Mi reflejo, perdido entre la niebla

Acabo de salir de la ducha y me paro en la alfombra, desnuda, sin toalla que me proteja de mi propia mirada. A dos metros, entre el vapor nebuloso provocado por el calor, me diviso, pequeña y vieja. Mi imagen, quieta, ante el enorme cristal que se extiende por toda la pared de incoloros azulejos.

− ¿Quién eres?, acércate, dice la imagen reflejada. ¿Eres una niña?

− No. Y no quiero jugar contigo. Cuando fui niña, en la habitación que compartía con mi hermana, jugábamos a poner caras horrendas delante del espejo de la cómoda dorada, estilo Luis XVI.

−Qué divertido. Inténtalo ahora y nos reímos las dos.

−No me apetece. Sabes, nos empujábamos con brutalidad para quitarnos de la posición frente al espejo. Y decíamos: “yo soy Anacleta pequeña y yo Anacleta mayor”. A veces, caímos al suelo, pero no importaba. Era una rara manera de divertirnos en una extraña casa.

−No te distingo bien. ¿Eres entonces una persona joven?

−Lo siento, has vuelto a fallar. ¿Qué años crees que tengo?

−No sé, sigo sin verte con claridad. Sé que algo quieres porque no dejas de escudriñarme con la mirada.

 − Quería que supieras que esta de ahora, no era yo ayer. Sí, ayer ya tenía cicatrices en mi vientre y en los pechos, ¿los puedes ver. ¿Ves este tubo que sale de mi abdomen, alegre cual serpiente en su nido en el invierno? Si lo suelto, repta hasta las rodillas.

−Sí ya los veo por un hueco que no cubre el vaho.

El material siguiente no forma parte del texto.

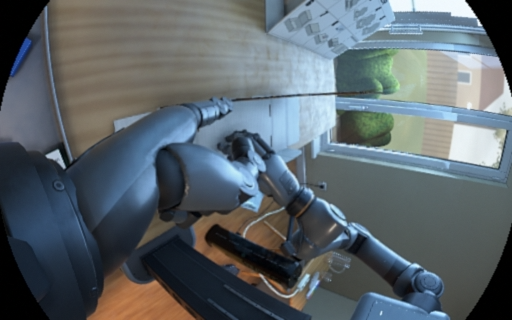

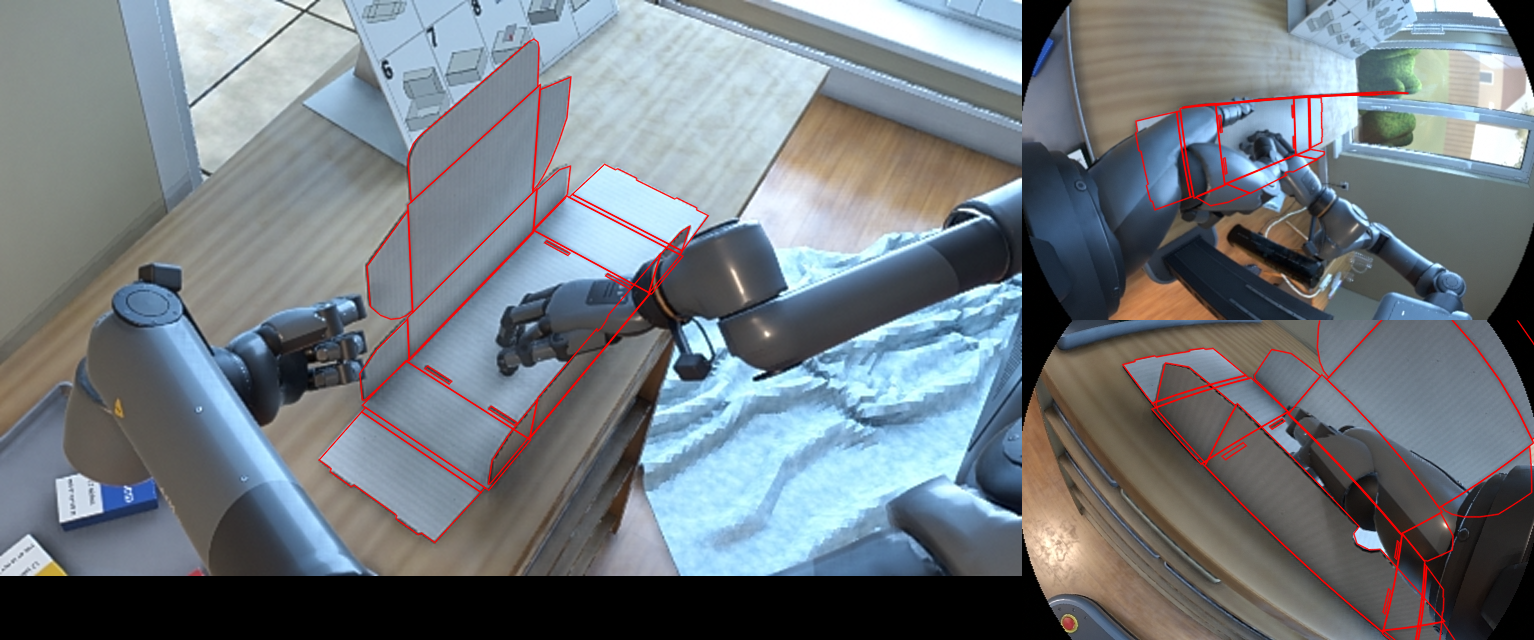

Debo decirte que no son feas, pero la serpiente me da…

−¡Esta culebra es buena! Me está dando tiempo.

−No entiendo, tiempo para qué. ¿Por qué no te acercas? ¿De qué tienes miedo?

− Es que ayer no soportaba mirarme entera.

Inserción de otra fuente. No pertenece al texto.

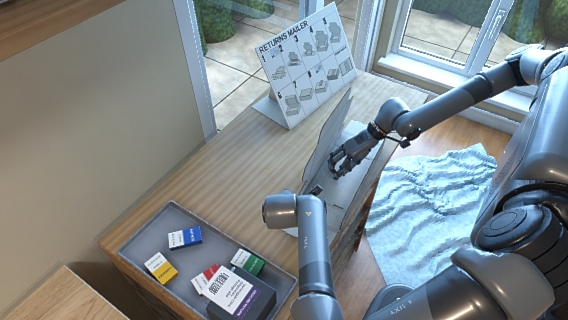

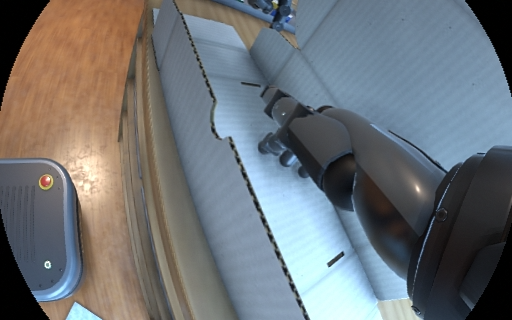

 Aplico abundante crema en mis piernas delgadas y  el reflejo me sigue, espiando todo lo que hago. Continúo untando el potingue por los brazos, el cuello y abdomen.

− ¿A propósito te has saltado los senos?

−  Pues sí, calla, que no sabes lo que siento.

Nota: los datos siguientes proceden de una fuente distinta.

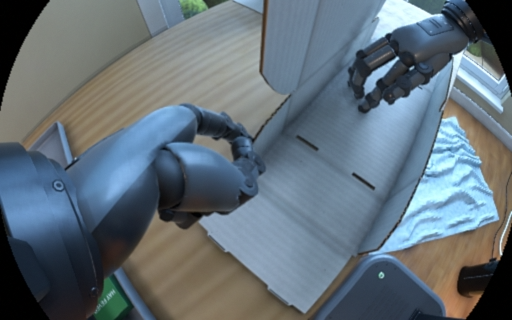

Me planto desafiante ante el espejo, ya no hay vapor que nos nuble y me recreo en los rojizos surcos trazados por el bisturí, comprobando con mis dedos que la carcoma no ha vuelto y le vuelvo a hablar:

− Podría vivir perfectamente sin tetas, vieja del espejo.

Se ha esfumado la niebla, el sol irrumpe por la ventana y me descubro.

− Soy grande, mayor y estoy enferma. Pero me siento limpia y radiante, sabes espejo.

El reflejo de mi imagen se ha callado y yo le hablo:

− No te sorprendas si la niebla volviera y me distanciara de ti de nuevo, rompiéndote en pedazos.